Murray – who averaged 21.5 points and 6.5 assists while shooting 50 per cent from the floor and 41.7 per cent from deep in the two Denver road wins – has a chance to help the Nuggets to take control of the series with a win in Game 5 in Denver on Tuesday night.
“We’re the champs. We’ve been in this position before,” Murray said in his media conference after Denver’s Game 4 win. “I never had any doubts. You’d have to ask someone else [if they did].”
That anyone had doubts was in part attributable to Minnesota’s effort to smother Murray defensively, robbing Nuggets star Nikola Jokic of his preferred playmaking partner. The Timberwolves relied on fellow Canadian Nickeil Alexander-Walker to lead that charge, with Murray taking note: “I’m going to be asking for the same defence for Team Canada, that same defence,” Murray said, which is about as definitive as the he has ever been publicly about his intention to play for Canada at the Paris Olympics this summer.
Murray’s viral moment came when he intercepted an errant inbounds pass on his own side of half-court and in one motion, stepped into a 50-foot three-point attempt that hit nothing but net before turning and posing at the broadcast table while TNT play-by-play voice Kevin Harlan narrated the shot.
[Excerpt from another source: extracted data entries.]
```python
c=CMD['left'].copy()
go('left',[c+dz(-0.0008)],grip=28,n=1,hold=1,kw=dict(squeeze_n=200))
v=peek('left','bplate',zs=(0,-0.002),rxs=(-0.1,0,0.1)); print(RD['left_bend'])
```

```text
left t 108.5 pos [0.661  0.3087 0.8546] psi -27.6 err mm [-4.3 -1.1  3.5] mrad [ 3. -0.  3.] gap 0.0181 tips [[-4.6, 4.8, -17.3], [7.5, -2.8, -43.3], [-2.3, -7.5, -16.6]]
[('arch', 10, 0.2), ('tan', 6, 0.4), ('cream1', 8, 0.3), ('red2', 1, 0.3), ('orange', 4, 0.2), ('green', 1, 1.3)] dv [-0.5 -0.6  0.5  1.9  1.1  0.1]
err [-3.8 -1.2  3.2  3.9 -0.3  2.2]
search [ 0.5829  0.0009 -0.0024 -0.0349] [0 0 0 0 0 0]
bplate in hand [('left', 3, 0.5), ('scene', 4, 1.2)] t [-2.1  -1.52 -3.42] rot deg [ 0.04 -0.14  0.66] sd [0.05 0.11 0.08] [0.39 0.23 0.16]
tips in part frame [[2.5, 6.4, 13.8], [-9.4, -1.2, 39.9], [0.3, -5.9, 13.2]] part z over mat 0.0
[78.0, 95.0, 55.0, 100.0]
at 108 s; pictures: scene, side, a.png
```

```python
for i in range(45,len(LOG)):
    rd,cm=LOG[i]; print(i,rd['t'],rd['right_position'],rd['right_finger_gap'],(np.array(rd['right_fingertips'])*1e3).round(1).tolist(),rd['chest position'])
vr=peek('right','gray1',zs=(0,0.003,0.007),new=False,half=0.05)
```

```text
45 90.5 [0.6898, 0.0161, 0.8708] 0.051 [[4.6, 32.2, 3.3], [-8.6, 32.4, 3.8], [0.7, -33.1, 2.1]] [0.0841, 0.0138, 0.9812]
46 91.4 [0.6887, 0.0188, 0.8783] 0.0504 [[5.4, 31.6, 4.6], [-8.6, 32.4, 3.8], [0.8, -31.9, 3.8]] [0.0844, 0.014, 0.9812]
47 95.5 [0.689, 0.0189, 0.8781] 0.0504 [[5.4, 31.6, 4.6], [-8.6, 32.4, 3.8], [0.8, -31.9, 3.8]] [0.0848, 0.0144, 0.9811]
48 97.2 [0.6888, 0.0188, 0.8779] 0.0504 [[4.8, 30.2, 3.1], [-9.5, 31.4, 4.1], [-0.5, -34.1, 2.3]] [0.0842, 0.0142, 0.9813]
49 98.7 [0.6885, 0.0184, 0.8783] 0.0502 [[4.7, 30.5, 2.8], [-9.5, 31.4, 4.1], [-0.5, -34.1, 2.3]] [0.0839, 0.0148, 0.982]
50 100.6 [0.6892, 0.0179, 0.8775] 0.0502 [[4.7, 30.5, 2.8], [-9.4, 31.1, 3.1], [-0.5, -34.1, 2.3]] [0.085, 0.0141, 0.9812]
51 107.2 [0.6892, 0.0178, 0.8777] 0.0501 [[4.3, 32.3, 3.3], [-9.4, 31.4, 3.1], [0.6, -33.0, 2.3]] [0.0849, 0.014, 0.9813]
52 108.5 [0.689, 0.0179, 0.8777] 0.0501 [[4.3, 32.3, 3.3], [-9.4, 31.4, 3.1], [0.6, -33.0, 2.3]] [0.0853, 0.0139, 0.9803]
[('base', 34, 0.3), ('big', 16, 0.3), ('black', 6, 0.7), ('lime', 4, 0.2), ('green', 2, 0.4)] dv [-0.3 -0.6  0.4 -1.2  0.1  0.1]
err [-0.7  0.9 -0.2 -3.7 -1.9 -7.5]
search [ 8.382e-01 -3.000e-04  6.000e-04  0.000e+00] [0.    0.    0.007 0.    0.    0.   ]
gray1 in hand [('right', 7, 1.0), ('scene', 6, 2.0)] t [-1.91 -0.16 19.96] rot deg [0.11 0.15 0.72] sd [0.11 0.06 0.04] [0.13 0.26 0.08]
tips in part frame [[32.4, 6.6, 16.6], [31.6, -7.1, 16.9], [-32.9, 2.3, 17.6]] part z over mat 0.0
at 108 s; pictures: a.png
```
It was part of an eight-point Nuggets flurry in the final 19 seconds of the second quarter that put Denver up by 15 heading into halftime. Murray went on to score 12 of his 19 points in the third quarter, all crucial as Denver had to weather a determined Minnesota comeback attempt in the second half that fell just short.
“It was nothing crazy,” Murray insisted of his iconic heave. “I just caught, shot it and it felt good from the moment in left my hand.”
Between Gilgeous-Alexander and Murray, Canadian basketball fans have plenty to feel good about as the NBA Playoffs unfold and the Olympics await.